Alumni profile: Radhika Mittal

In this alumni profile Dr Radhika Mittal discusses how her MA thesis at University of Hamburg led to her to complete a PhD and work as a media sociologist, specialising in climate change messaging.

Radhika Mittal / India 
Mundus Cohort 06-08 / Hamburg

Dr Radhika Mittal is a Media Sociologist and Public Discourse Analyst. Originally from Mumbai, India, Radhika started her journalism career as a copy desk editor at one of India’s biggest newspapers. Somewhere along the way she realised that she was more interested, however, in understanding the influence of media on society. Since graduating from the Mundus programme in 2008 she’s found a way to turn this interest into a profession, and now focuses on exploring how climate change and sustainability is communicated in the media.

At the moment Radhika describes herself as a freelancer of sorts. She’s currently affiliated with TERI (The Energy and Resources Institute) in New Delhi, headed by Dr Rajendra K. Pachauri, also chair of the Nobel Peace Prize winning IPCC (Intergovernmental Panel on Climate Change), but she teaches alongside this at various universities, works on her own research, and is busy drafting a documentary exploring mediated awareness of sustainable food practices. Somewhere along the way she also finds time to fit in a bit of travel.

“I may not necessarily teach on how to write for the press,” she says of her work, “but I teach on how to really understand the media world, how contemporary issues intersect, what is the socio-developmental relevance of these topics and how they can be communicated better.”

“I may not necessarily teach on how to write for the press,” she says of her work, “but I teach on how to really understand the media world, how contemporary issues intersect, what is the socio-developmental relevance of these topics and how they can be communicated better.”

Like her entry into the Mundus programme, Radhika’s career direction has been the result of a certain amount of fate. It was during a gap year that she took from working at the paper that her father noticed an ad in a newspaper for a research-oriented master’s degree. With barely a couple of days to put together her application materials, she took a chance, and soon found herself on the way to Aarhus for the programme. “I think it's been key to developing a lot of the background for the kind of work that I now do,” she says.

It was a conversation at Hamburg University on the second year of the programme that sparked her exploration into the ways in which media communicate climate change. Professor Irene Neverla needed some more data for a project she was working on and asked Radhika if she’d be interested in exploring how climate change issues were framed in Indian media.The project and topic became the focus of her thesis and the very first such analysis of Indian media coverage at the time (later published as a paper), kicking into motion a career focused around climate change and sustainability. It was also a chance conversation during a trip to Australia that led Radhika to meet the thesis supervisor for her PhD, which she completed at Macquarie University in Sydney. This project looked into how sustainable food practices were framed in Australian and American media.

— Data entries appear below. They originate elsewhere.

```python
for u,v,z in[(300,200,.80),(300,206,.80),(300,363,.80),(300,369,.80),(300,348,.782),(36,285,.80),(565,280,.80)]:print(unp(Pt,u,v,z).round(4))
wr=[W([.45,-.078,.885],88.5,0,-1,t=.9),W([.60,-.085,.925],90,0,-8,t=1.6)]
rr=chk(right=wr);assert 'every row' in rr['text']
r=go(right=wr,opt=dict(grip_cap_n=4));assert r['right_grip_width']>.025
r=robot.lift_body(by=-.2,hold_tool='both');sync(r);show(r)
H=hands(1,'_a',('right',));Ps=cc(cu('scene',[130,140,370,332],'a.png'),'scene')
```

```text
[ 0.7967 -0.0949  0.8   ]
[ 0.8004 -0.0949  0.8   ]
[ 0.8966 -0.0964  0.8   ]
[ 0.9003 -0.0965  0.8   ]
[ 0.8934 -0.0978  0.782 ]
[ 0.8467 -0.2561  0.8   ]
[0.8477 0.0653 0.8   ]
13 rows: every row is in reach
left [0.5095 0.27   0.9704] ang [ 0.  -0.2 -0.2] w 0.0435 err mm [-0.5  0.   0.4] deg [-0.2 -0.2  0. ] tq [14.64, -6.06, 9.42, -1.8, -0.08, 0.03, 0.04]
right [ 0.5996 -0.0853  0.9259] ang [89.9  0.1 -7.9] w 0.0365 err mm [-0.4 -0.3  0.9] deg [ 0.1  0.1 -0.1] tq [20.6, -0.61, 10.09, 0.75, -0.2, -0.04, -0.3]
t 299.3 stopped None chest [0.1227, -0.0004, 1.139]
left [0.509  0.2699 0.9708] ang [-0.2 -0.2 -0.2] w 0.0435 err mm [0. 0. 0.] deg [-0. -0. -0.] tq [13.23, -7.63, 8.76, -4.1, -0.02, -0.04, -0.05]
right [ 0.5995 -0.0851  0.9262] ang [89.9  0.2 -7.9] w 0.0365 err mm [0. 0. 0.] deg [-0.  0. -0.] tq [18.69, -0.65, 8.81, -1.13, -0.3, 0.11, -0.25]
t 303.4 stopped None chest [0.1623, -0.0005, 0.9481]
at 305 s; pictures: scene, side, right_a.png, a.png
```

"I was somewhere in the middle...I just took it as a great programme where I was getting to learn a lot of things and really getting introduced to research."  

As for her time on the Mundus programme - Radhika says she came to Europe keen to learn but not sure what direction she would head in. "I was somewhere in the middle...I just took it as a great programme where I was getting to learn a lot of things and really getting introduced to research." And perhaps that's a good summary of her career to date - taking chances, weaving between research, academia and more practical aspects of journalism; she's somewhere in the middle of it all. And amongst all this she's also been able to find a niche for her work in the emerging field of climate change communication:

"I have to explain what my work is about because people say 'oh well you’re a communications person so you do strategy' and that's not just what I do. I don't necessarily develop strategies for you to reach out to the public. I help decipher discourses and talk about how we can create better, more impactful, actionable messages, while enabling the understanding and contextualisation of contemporary social issues."